A Day In The Life
Posted 01 May 2018
New York Program
September 2009 Intake
My Alarm Goes off... 6.30am with the intention of getting up and going on a run. This never happens however and I usually snooze it every 5 minutes until about 7.30am.
I'm Responsible For... researching, pitching, shooting, editing and producing film content for the International development charity, WaterAid. I am one of three producers in the film team, led by a film manager and we act as an internal agency for the organisation with the aim of bringing our work to life for audiences in the UK. This means a lot of traveling to where we work (28 countries across Africa, Asia and The Americas).
I Got The Job... I spent my Mountbatten year in New York at UBS and whilst I loved everything about it, it confirmed the corporate life just isn't for me. I returned to the UK and did a masters in TV Journalism and went on to work in TV & documentaries for 5-6 years before I found someone on twitter whose job sounded awesome and I fancied a change from TV and so when I saw her job advertised, I went for it. I've been here for 18 months now and I love it.
My Typical Day... If I'm London, it will be in the office in Vauxhall where I will either spend my day in our edit suite editing content or pitching film ideas to internal teams to try and get them to give me some money to make some films. I often work with teams across the organisation and we take ideas to some of our corporate partners or celebrity ambassadors to try and get them involved in one of our film projects.
If I am in one of our country programmes, my day can start at 4am to get up and out to the field for sunrise and the best light. WaterAid's ethos is to start with the hardest to reach first, that often means we stay in extremely remote locations where there is only one accommodation option. Even then, we often spend 2-3 hours travelling out to communities that we are working with. I will spend the whole day on location, depending what the shoot is, it could be in a health centre or school, following the daily lives of people there and filming their stories. The days are long, we often wrap after sunset and won't get back until 8pm, then you have to back up all the footage and plan the next day - so it's hard work and you have to love it otherwise it would break you! Our shoots are usually about 12 - 14 days and it can be really hard to leave families or communities that you have become so close to in that time, knowing you probably won't ever have the chance to come back.

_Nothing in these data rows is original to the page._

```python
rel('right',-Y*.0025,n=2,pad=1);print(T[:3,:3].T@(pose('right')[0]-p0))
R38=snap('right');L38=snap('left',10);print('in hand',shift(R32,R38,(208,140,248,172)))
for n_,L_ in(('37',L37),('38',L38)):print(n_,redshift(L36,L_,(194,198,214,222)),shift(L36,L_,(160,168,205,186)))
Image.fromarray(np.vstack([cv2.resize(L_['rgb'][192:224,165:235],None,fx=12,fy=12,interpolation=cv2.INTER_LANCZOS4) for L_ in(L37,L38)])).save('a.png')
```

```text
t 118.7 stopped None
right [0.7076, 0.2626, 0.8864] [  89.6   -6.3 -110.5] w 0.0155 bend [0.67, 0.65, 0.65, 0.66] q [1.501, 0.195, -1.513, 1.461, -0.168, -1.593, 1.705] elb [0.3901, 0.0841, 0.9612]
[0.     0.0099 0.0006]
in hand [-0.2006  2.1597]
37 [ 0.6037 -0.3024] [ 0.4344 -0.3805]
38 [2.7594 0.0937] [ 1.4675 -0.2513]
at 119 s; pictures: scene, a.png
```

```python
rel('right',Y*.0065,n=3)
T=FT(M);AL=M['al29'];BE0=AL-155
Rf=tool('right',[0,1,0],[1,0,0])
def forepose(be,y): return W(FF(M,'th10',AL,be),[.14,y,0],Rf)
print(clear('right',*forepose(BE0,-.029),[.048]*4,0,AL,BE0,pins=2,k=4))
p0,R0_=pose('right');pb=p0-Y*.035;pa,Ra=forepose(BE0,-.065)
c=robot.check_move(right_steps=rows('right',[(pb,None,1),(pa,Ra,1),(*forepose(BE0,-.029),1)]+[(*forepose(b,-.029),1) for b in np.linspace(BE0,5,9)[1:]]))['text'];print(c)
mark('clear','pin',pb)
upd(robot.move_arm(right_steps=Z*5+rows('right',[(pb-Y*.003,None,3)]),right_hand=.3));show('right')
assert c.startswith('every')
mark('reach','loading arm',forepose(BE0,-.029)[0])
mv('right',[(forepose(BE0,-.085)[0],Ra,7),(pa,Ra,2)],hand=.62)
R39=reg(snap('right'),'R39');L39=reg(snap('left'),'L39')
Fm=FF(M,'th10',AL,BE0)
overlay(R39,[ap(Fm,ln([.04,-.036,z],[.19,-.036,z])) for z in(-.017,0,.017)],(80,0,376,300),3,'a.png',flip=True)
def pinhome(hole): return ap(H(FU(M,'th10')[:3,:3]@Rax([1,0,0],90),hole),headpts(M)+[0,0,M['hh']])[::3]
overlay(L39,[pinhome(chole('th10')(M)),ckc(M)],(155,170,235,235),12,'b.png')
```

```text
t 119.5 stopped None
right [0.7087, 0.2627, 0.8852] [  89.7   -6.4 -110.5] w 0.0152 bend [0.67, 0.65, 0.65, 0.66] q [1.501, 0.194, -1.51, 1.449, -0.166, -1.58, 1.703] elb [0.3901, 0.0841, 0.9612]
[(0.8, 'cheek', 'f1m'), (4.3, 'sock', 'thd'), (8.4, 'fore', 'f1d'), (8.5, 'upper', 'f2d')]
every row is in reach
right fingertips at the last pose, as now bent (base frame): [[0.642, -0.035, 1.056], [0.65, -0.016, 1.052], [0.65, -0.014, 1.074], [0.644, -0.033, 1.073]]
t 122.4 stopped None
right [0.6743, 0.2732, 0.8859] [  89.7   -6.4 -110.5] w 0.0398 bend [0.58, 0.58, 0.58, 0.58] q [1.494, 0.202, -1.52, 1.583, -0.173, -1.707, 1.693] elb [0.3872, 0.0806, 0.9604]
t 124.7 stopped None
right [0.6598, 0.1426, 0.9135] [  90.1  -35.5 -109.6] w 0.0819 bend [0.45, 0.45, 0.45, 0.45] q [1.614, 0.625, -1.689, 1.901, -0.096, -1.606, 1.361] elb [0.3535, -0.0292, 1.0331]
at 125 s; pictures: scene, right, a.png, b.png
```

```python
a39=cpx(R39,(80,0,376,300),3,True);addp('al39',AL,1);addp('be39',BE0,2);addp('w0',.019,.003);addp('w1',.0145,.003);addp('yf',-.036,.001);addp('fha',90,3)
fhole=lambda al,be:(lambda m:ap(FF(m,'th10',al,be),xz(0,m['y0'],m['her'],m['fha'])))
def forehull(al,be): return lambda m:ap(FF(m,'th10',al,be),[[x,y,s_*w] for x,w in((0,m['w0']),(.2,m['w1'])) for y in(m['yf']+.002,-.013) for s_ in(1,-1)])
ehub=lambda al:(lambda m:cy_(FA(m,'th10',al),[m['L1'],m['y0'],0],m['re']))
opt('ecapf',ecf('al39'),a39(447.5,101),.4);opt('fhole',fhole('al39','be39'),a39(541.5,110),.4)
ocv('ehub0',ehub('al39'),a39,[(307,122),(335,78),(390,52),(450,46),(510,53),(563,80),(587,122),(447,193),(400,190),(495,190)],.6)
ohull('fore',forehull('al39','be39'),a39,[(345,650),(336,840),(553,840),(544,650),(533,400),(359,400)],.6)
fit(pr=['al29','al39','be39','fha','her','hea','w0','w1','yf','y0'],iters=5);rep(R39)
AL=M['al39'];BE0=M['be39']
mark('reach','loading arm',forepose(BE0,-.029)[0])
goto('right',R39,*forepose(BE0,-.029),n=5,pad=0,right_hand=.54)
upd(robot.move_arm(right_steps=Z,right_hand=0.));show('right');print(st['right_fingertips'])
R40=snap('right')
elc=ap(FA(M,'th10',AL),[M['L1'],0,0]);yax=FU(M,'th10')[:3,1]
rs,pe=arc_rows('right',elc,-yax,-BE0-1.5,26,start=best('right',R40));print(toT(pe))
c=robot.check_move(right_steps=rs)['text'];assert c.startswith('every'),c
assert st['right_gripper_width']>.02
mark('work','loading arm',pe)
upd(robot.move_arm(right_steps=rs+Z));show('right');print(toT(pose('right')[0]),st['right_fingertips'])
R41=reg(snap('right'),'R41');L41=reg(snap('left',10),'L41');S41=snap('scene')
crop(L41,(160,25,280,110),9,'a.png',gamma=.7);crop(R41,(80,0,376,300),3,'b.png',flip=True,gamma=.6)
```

The Culture Of My Workplace... it's a very relaxed environment but driven. Everyone who works at WaterAid is incredibly passionate about the work that we do and that really shines through. There is a real belief in a work/life balance and an ethos of flexibility which means you can work flexi-time or work from home whenever you feel you need. I can always leave at 5pm if I want - it is totally different to my experience in TV!
My Most Memorable Work Moment... I've had many "I can't believe I get paid to do this!" moments, but they are normally followed by a "I'm definitely not paid enough to do this" so I try not to get too carried away when things are going well. I love to travel and meet people, so every trip has it's memorable moments, highs and lows! I've just got back from Mali where I directed a short film with Songoy Blues (they are ambassadors for WaterAid) in Malick Sidibe's studio in Bamako which was a pretty special day.
My Role Models are... is it bad to say I don't really have any? I can't think of any anyway! I think I get more inspired by some of my friends who have challenging jobs such as social work or who have launched their own businesses and are generally doing really well.
The Most Challenging Part of My Job...is seeing how most of the world are forced to live and seeing so much wasted potential in children around the world. We're so far removed from it in the developed world.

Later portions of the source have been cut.